This Transport Company Was Asked To Transport A Dakota, You Will Not Believe How They Crashed It…



In my previous Blogs Ghosts of the Gooney Bird, I showed pictures of crashed, lost and derelict Douglas C-47’s/ DC-3’s/ Dakotas.

Most of them are lost forever, doomed to stay where they are and slowly deteriorating. In the (semi) arctic conditions of the North that can take quite some time and the aluminium skin of the aircraft can remain pretty well conserved.

When warmer or salty conditions prevail, the process of rotting away can go much faster. In rare cases, the crashing of the aircraft is not caused by technical failure or pilot error, but by sheer bad luck or “driver error”.

Dakota L-4 dark sharpThe derelict Douglas C-47 that you see in the main feature photo is such rare case.

This particular aircraft has a long and well-documented career,  built in 1944 in Oklahoma, it was delivered to the USAAF on 24 April 1945 and soon after the war it ended up with the French Air Force and later Air France.

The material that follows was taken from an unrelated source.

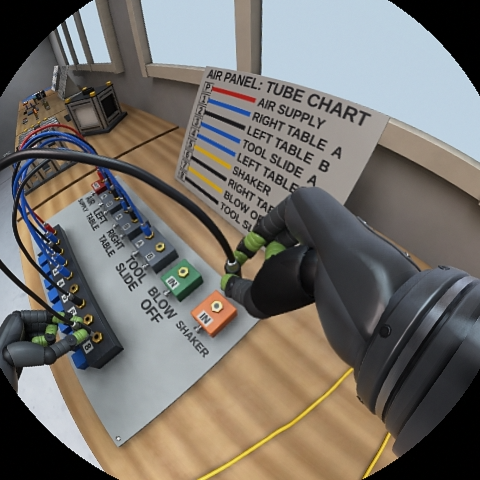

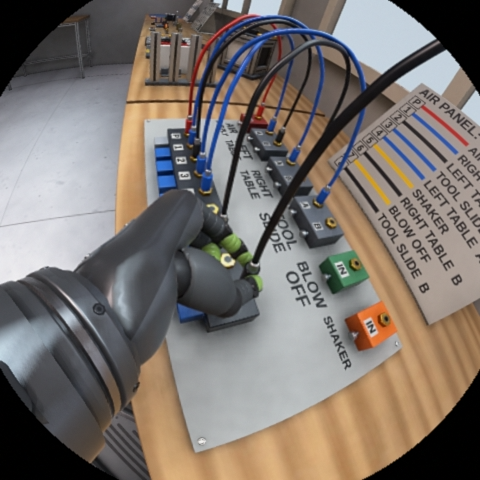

The plane became a cargo transport, flying over Europe and North Africa and at the end of its active life, the aircraft became a Museum Display in Belgium. First as Gate Guard in the Ardennes Victory Museum in Arlon, Belgium, later as a show piece of the “Wings of Liberation” Museum in Best, Holland.

One day in Sept 2010, a novel Musical Production started up in a hangar of former Naval Air Station Valkenburg, 10 miles out from The Hague, Holland in which a starring role was foreseen for this aircraft.

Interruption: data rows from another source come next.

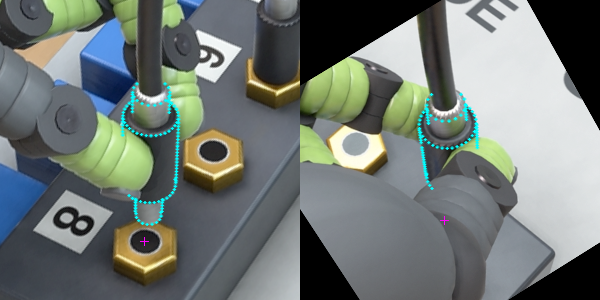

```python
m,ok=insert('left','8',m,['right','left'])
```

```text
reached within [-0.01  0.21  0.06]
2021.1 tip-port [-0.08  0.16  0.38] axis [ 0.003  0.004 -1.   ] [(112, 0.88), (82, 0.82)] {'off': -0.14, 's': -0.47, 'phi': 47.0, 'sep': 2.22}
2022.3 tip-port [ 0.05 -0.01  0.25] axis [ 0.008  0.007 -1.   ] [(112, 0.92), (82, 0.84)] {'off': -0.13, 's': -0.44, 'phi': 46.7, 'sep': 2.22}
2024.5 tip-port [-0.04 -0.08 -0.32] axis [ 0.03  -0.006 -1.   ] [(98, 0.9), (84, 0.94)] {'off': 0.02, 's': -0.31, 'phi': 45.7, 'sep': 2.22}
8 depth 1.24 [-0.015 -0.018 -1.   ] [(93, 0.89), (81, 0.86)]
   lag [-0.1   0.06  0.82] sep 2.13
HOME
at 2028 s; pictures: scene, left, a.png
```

The Dakota would be playing in a marvellous act, in which the Hangar doors would open, and the aircraft would come in view right in front. The 1100 spectators sitting on a rotating auditorium inside that Hangar would watch in awe the ‘live’ act of a real C-47 rolling into their show from the outdoor platform.

C-47 Dodge 3

So far, so good, but now enter the Gremlins.

The transport from Brabant to Valkenburg was well prepared and would take place by night with police escorts, in order to make room for the 6+ meter wide road transport. The fuselage and central wing section were coupled so the two engine nacelles were hanging over the truck’s lowloader sides as outriggers.

All fly overs, tunnels and bridges were well checked for the clearance of this “Convoy Exceptionel”, but in the very last flyover, just a few miles from its end destination, fate struck, resulting in a terrible crash of the aircraft.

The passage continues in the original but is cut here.